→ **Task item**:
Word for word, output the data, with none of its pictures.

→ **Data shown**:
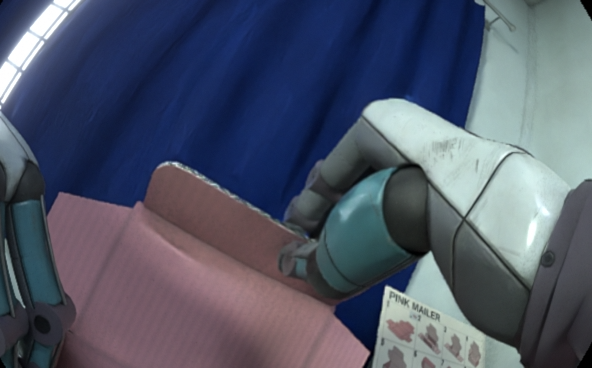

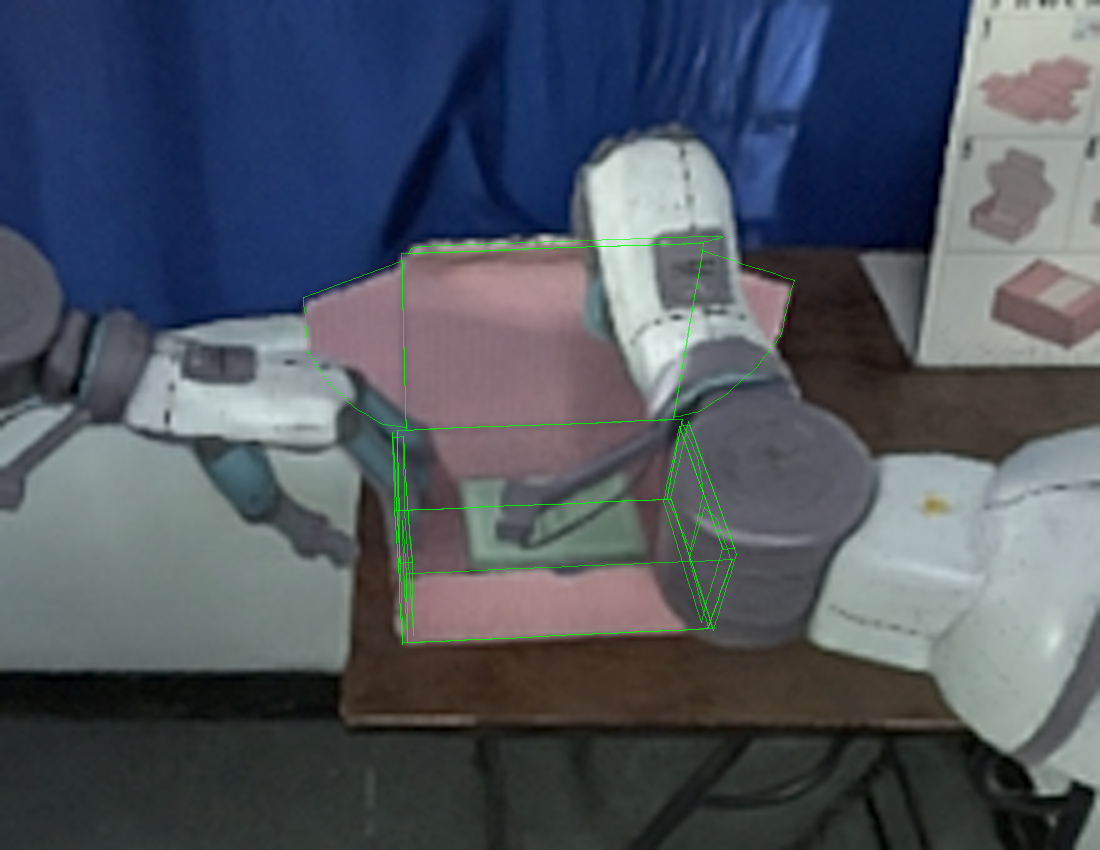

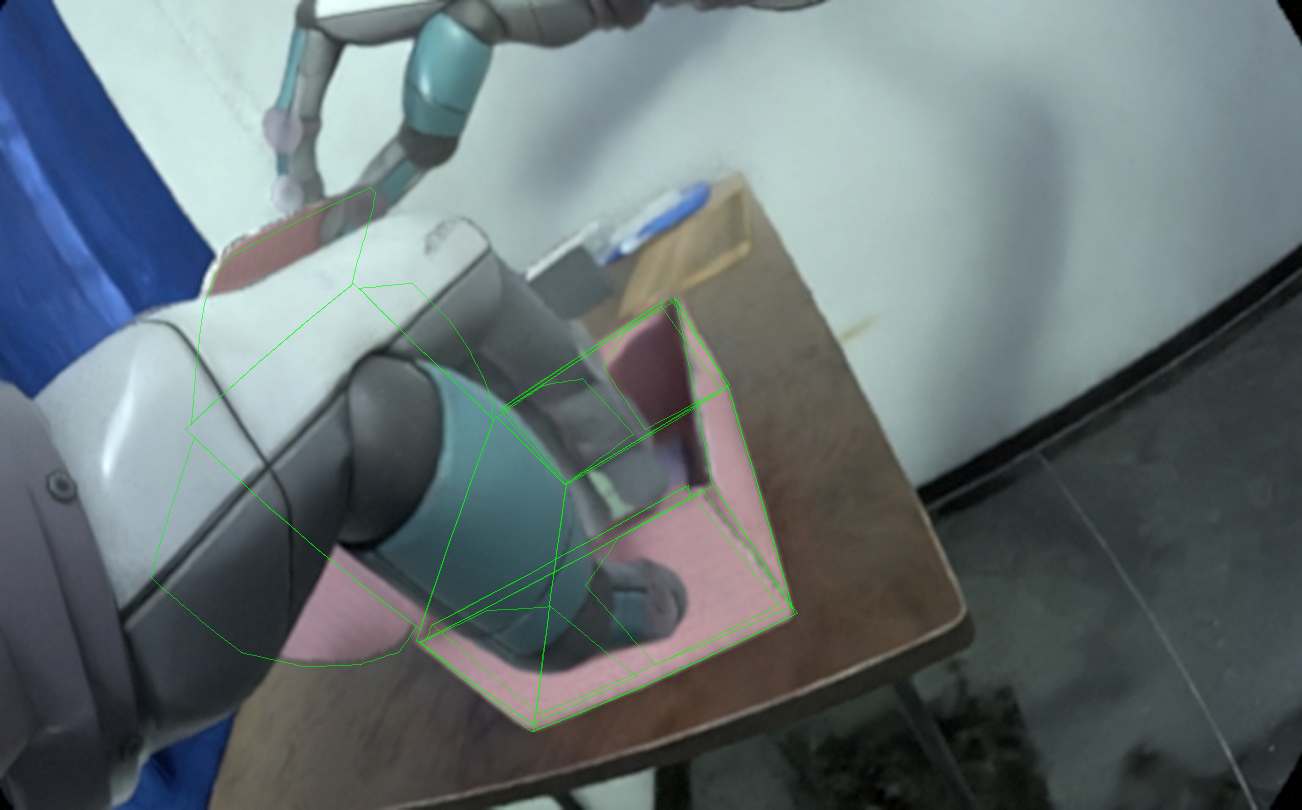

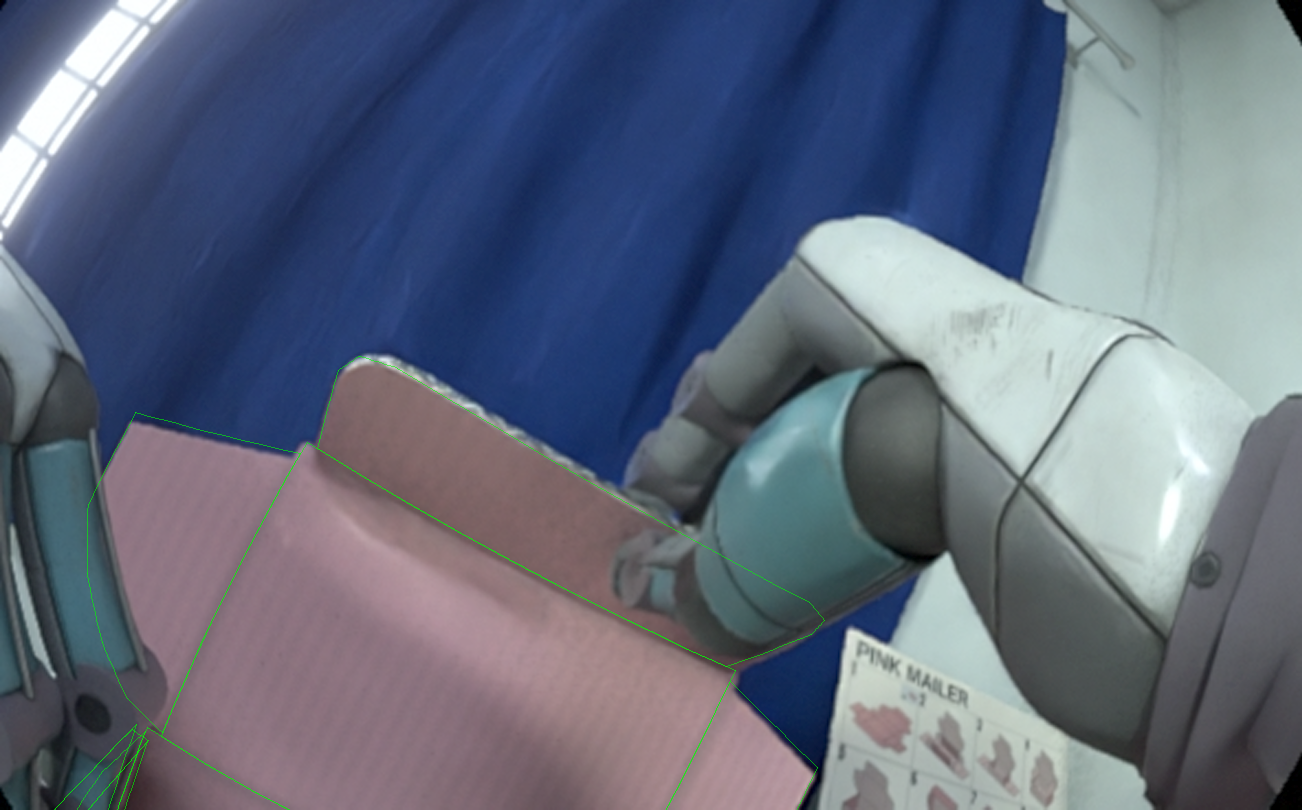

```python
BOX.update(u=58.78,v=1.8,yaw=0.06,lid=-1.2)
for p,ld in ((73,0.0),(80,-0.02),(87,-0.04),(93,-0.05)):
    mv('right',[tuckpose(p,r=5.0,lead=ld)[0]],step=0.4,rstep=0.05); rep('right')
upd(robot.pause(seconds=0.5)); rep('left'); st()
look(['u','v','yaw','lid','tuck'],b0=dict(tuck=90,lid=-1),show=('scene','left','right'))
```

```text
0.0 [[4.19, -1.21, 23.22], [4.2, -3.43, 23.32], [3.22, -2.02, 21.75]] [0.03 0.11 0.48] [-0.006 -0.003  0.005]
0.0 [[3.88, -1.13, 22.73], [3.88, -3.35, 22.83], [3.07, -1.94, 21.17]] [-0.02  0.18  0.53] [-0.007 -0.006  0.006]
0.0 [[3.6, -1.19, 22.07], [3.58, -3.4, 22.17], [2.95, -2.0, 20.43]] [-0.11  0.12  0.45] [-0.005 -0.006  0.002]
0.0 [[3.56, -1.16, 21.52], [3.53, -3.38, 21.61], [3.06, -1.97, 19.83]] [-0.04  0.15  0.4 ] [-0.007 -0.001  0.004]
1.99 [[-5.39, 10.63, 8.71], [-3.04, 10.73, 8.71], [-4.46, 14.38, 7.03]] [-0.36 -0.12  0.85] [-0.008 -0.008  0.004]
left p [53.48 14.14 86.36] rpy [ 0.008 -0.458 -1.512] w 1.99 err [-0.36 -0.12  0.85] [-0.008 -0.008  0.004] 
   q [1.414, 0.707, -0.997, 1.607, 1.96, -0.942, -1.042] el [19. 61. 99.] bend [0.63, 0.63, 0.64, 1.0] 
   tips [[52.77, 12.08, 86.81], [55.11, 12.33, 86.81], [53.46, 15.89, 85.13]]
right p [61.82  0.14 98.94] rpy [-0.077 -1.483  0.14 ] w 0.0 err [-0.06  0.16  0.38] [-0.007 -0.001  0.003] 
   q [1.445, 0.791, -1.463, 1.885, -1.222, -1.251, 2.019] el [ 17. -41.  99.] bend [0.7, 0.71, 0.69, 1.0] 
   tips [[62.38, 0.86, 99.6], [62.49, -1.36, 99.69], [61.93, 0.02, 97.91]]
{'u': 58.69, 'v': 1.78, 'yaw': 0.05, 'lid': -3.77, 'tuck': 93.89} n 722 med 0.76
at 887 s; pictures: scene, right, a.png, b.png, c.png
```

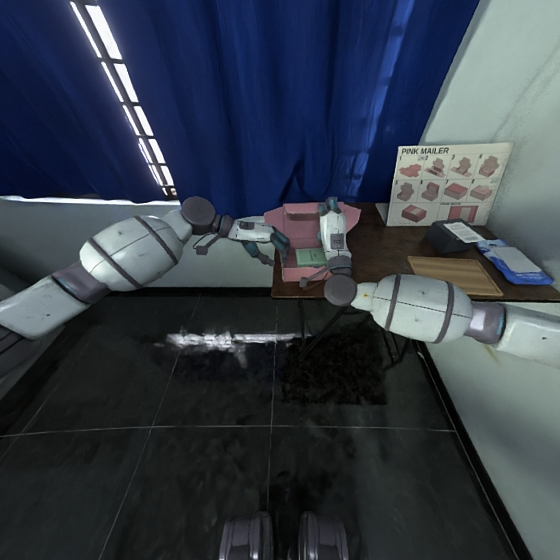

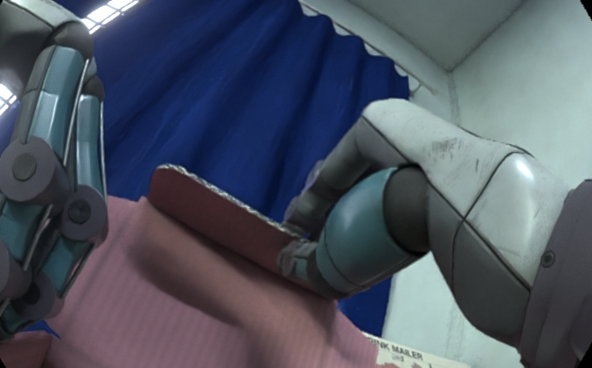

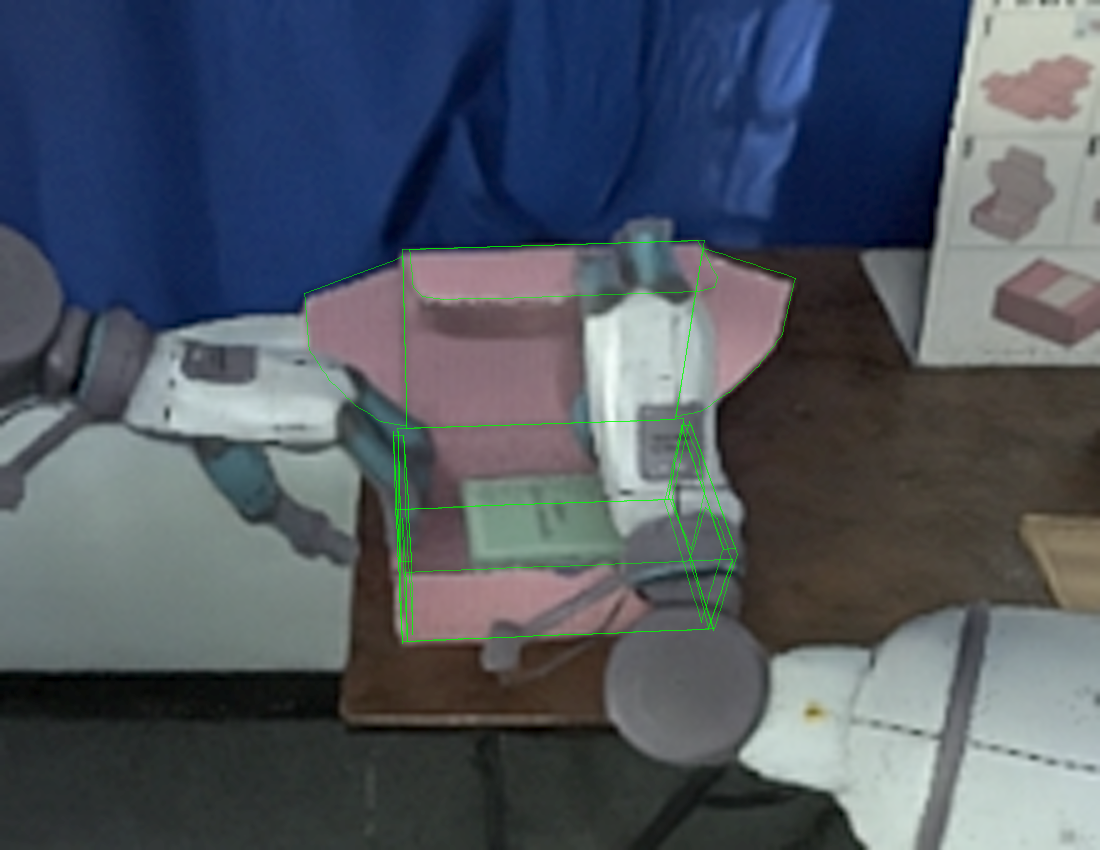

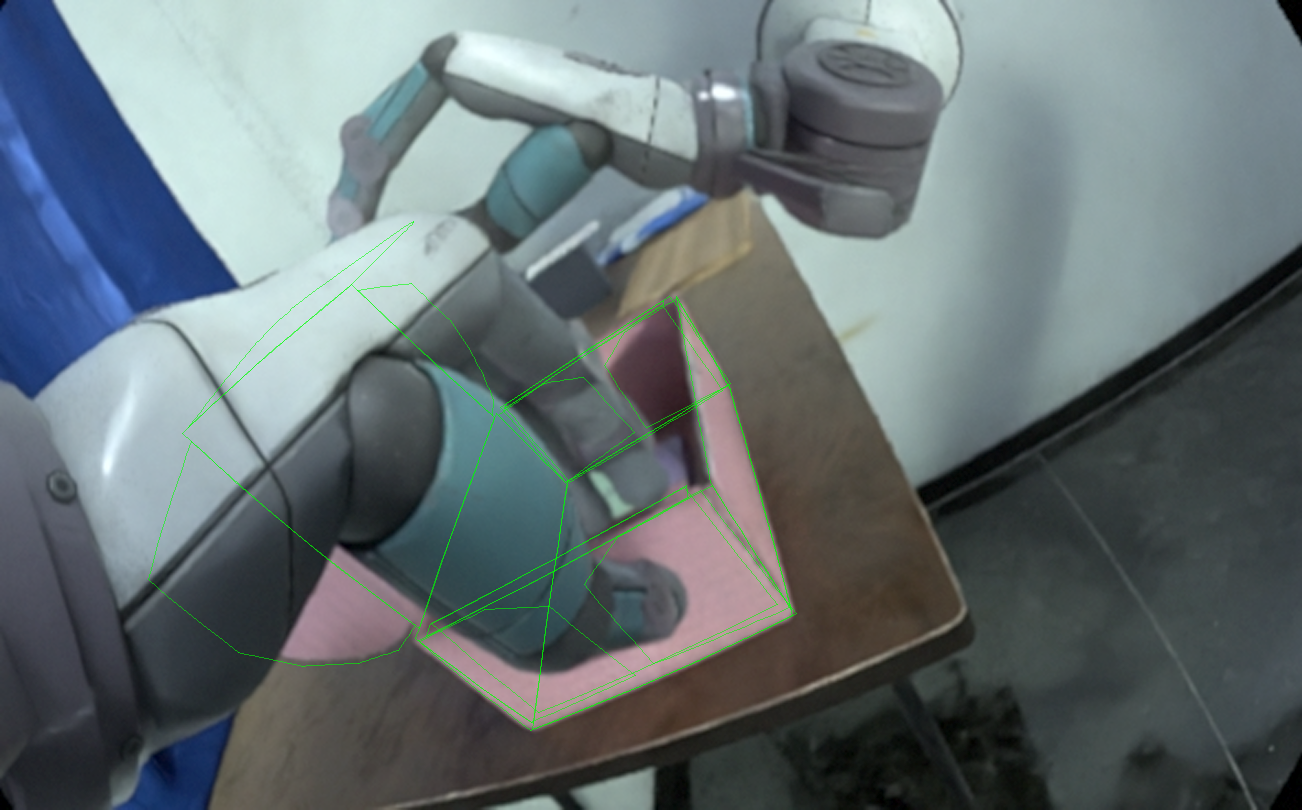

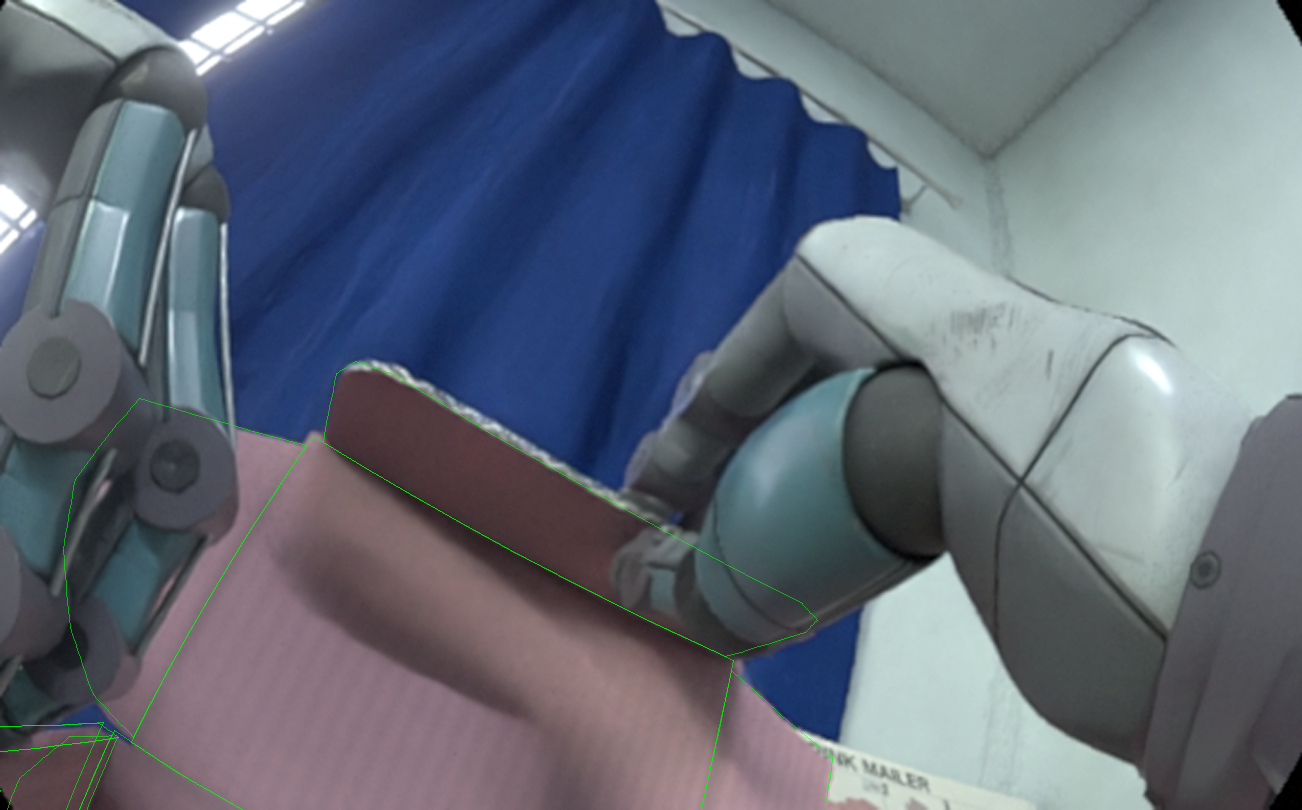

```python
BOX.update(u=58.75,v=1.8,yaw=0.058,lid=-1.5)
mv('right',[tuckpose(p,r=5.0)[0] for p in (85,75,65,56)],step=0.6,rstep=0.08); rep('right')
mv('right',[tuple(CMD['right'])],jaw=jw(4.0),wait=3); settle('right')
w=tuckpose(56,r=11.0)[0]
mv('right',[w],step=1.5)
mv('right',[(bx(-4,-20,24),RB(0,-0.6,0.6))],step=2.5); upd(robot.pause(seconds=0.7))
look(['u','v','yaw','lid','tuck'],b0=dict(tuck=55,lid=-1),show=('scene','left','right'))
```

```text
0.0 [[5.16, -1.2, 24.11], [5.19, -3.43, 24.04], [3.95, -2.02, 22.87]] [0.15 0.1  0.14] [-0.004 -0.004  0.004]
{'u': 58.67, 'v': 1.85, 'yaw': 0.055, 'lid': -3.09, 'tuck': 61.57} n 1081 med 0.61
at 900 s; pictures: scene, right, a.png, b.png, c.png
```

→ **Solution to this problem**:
```python
BOX.update(u=58.78,v=1.8,yaw=0.06,lid=-1.2)
for p,ld in ((73,0.0),(80,-0.02),(87,-0.04),(93,-0.05)):
    mv('right',[tuckpose(p,r=5.0,lead=ld)[0]],step=0.4,rstep=0.05); rep('right')
upd(robot.pause(seconds=0.5)); rep('left'); st()
look(['u','v','yaw','lid','tuck'],b0=dict(tuck=90,lid=-1),show=('scene','left','right'))
```

```text
0.0 [[4.19, -1.21, 23.22], [4.2, -3.43, 23.32], [3.22, -2.02, 21.75]] [0.03 0.11 0.48] [-0.006 -0.003  0.005]
0.0 [[3.88, -1.13, 22.73], [3.88, -3.35, 22.83], [3.07, -1.94, 21.17]] [-0.02  0.18  0.53] [-0.007 -0.006  0.006]
0.0 [[3.6, -1.19, 22.07], [3.58, -3.4, 22.17], [2.95, -2.0, 20.43]] [-0.11  0.12  0.45] [-0.005 -0.006  0.002]
0.0 [[3.56, -1.16, 21.52], [3.53, -3.38, 21.61], [3.06, -1.97, 19.83]] [-0.04  0.15  0.4 ] [-0.007 -0.001  0.004]
1.99 [[-5.39, 10.63, 8.71], [-3.04, 10.73, 8.71], [-4.46, 14.38, 7.03]] [-0.36 -0.12  0.85] [-0.008 -0.008  0.004]
left p [53.48 14.14 86.36] rpy [ 0.008 -0.458 -1.512] w 1.99 err [-0.36 -0.12  0.85] [-0.008 -0.008  0.004] 
   q [1.414, 0.707, -0.997, 1.607, 1.96, -0.942, -1.042] el [19. 61. 99.] bend [0.63, 0.63, 0.64, 1.0] 
   tips [[52.77, 12.08, 86.81], [55.11, 12.33, 86.81], [53.46, 15.89, 85.13]]
right p [61.82  0.14 98.94] rpy [-0.077 -1.483  0.14 ] w 0.0 err [-0.06  0.16  0.38] [-0.007 -0.001  0.003] 
   q [1.445, 0.791, -1.463, 1.885, -1.222, -1.251, 2.019] el [ 17. -41.  99.] bend [0.7, 0.71, 0.69, 1.0] 
   tips [[62.38, 0.86, 99.6], [62.49, -1.36, 99.69], [61.93, 0.02, 97.91]]
{'u': 58.69, 'v': 1.78, 'yaw': 0.05, 'lid': -3.77, 'tuck': 93.89} n 722 med 0.76
at 887 s; pictures: scene, right, a.png, b.png, c.png
```






```python
BOX.update(u=58.75,v=1.8,yaw=0.058,lid=-1.5)
mv('right',[tuckpose(p,r=5.0)[0] for p in (85,75,65,56)],step=0.6,rstep=0.08); rep('right')
mv('right',[tuple(CMD['right'])],jaw=jw(4.0),wait=3); settle('right')
w=tuckpose(56,r=11.0)[0]
mv('right',[w],step=1.5)
mv('right',[(bx(-4,-20,24),RB(0,-0.6,0.6))],step=2.5); upd(robot.pause(seconds=0.7))
look(['u','v','yaw','lid','tuck'],b0=dict(tuck=55,lid=-1),show=('scene','left','right'))
```

```text
0.0 [[5.16, -1.2, 24.11], [5.19, -3.43, 24.04], [3.95, -2.02, 22.87]] [0.15 0.1  0.14] [-0.004 -0.004  0.004]
{'u': 58.67, 'v': 1.85, 'yaw': 0.055, 'lid': -3.09, 'tuck': 61.57} n 1081 med 0.61
at 900 s; pictures: scene, right, a.png, b.png, c.png
```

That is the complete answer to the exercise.